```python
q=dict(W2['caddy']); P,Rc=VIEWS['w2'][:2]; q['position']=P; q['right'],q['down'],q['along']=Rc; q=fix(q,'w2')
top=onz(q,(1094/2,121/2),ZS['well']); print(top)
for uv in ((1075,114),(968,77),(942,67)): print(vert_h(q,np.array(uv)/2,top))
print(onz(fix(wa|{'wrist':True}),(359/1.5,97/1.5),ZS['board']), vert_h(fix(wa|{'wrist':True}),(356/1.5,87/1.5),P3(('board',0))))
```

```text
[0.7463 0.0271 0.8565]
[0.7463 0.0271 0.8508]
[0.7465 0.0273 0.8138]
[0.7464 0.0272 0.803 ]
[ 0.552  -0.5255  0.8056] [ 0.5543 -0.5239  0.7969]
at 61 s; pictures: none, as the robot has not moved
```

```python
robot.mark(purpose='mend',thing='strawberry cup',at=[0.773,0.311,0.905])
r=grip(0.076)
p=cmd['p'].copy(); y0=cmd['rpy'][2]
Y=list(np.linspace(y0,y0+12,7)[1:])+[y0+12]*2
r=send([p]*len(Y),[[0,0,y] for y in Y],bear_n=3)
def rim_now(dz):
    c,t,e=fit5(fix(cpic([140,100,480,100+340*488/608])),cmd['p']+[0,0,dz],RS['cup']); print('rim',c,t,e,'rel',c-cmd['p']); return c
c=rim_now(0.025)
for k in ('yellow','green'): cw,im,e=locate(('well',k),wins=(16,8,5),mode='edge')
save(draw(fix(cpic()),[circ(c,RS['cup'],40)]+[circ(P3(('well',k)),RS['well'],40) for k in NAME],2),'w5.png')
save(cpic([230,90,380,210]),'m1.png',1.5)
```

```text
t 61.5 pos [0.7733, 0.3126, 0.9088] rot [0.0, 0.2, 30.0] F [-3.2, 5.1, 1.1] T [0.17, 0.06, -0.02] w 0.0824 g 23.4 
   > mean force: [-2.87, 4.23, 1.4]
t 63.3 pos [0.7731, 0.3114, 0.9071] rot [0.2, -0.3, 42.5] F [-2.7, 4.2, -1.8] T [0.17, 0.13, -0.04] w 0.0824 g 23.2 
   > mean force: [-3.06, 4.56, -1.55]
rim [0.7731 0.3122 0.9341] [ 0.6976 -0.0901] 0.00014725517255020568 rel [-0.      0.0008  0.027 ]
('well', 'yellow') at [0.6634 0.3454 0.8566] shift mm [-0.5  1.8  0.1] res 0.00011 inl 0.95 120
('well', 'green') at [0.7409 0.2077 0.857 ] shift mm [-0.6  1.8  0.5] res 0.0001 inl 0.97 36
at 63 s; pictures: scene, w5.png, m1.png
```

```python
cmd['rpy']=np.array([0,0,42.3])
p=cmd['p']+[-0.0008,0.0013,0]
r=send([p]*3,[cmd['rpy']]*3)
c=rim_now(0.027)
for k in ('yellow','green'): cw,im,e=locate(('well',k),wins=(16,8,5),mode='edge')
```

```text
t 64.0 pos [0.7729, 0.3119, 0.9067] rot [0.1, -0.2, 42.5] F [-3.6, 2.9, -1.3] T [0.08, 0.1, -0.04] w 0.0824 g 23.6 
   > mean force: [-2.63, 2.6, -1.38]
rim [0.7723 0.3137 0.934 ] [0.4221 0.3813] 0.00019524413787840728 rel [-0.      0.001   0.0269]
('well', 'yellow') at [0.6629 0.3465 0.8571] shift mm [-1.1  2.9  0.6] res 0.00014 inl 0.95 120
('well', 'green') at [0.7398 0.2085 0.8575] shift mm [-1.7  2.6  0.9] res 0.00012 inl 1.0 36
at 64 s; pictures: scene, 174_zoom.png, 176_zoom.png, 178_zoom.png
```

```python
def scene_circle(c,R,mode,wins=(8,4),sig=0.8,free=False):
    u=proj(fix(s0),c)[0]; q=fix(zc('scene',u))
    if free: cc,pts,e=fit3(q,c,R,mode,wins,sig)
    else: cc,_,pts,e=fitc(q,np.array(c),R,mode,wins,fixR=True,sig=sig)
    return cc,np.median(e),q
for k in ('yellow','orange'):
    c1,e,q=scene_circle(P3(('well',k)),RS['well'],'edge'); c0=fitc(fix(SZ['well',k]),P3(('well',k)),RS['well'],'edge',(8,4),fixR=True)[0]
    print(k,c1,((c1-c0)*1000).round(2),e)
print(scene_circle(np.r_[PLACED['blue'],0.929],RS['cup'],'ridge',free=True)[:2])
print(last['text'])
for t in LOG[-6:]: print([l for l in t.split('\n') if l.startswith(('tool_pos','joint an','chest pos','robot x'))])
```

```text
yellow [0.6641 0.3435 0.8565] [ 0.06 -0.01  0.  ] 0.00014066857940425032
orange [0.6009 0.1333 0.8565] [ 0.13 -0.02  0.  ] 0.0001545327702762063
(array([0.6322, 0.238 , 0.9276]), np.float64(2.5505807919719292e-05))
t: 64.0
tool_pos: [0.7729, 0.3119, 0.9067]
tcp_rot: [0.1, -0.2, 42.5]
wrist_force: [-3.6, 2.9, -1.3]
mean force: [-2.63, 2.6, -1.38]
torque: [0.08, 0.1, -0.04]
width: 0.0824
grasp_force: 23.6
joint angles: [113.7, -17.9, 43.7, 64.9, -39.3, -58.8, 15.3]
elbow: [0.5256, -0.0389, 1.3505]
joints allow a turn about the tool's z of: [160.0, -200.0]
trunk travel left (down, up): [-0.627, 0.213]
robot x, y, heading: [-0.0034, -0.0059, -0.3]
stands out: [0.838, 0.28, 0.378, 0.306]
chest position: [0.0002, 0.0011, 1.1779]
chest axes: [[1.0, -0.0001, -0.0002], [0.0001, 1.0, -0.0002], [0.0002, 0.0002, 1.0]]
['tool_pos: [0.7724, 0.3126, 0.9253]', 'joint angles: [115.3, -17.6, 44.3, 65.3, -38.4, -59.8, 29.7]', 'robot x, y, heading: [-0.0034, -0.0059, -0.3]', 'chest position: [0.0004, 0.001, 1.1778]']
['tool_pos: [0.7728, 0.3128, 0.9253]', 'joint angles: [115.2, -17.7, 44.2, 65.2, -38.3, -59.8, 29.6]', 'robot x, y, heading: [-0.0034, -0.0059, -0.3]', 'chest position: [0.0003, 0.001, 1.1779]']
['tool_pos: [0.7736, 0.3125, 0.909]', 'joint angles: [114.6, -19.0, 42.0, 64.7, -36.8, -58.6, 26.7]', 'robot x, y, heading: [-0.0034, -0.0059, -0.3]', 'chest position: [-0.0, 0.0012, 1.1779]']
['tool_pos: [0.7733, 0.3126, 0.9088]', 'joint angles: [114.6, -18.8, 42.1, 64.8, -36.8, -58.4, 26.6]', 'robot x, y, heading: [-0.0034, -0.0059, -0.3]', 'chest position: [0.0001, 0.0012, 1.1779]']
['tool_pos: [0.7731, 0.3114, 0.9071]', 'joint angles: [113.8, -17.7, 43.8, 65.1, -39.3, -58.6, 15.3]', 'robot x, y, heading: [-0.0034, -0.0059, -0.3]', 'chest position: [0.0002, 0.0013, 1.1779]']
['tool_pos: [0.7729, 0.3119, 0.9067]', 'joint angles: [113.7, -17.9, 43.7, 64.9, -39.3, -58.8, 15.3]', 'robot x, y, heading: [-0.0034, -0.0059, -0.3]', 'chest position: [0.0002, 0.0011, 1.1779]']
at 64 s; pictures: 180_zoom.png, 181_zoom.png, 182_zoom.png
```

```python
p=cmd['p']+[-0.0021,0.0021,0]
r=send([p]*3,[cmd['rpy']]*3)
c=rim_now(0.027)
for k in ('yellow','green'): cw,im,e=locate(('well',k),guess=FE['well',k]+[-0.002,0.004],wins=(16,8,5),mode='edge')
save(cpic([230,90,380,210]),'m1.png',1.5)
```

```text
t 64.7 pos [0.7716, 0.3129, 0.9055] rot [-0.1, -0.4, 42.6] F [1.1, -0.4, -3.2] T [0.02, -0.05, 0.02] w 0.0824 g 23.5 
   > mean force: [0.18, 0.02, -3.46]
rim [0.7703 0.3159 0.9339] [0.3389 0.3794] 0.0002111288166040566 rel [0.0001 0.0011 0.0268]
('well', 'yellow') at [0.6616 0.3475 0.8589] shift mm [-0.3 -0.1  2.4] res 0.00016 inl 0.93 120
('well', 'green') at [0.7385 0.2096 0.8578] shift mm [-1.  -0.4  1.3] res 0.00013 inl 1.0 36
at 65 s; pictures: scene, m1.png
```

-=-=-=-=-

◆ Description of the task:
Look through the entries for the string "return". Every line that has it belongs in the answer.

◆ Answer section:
    c,t,e=fit5(fix(cpic([140,100,480,100+340*488/608])),cmd['p']+[0,0,dz],RS['cup']); print('rim',c,t,e,'rel',c-cmd['p']); return c
    return cc,np.median(e),q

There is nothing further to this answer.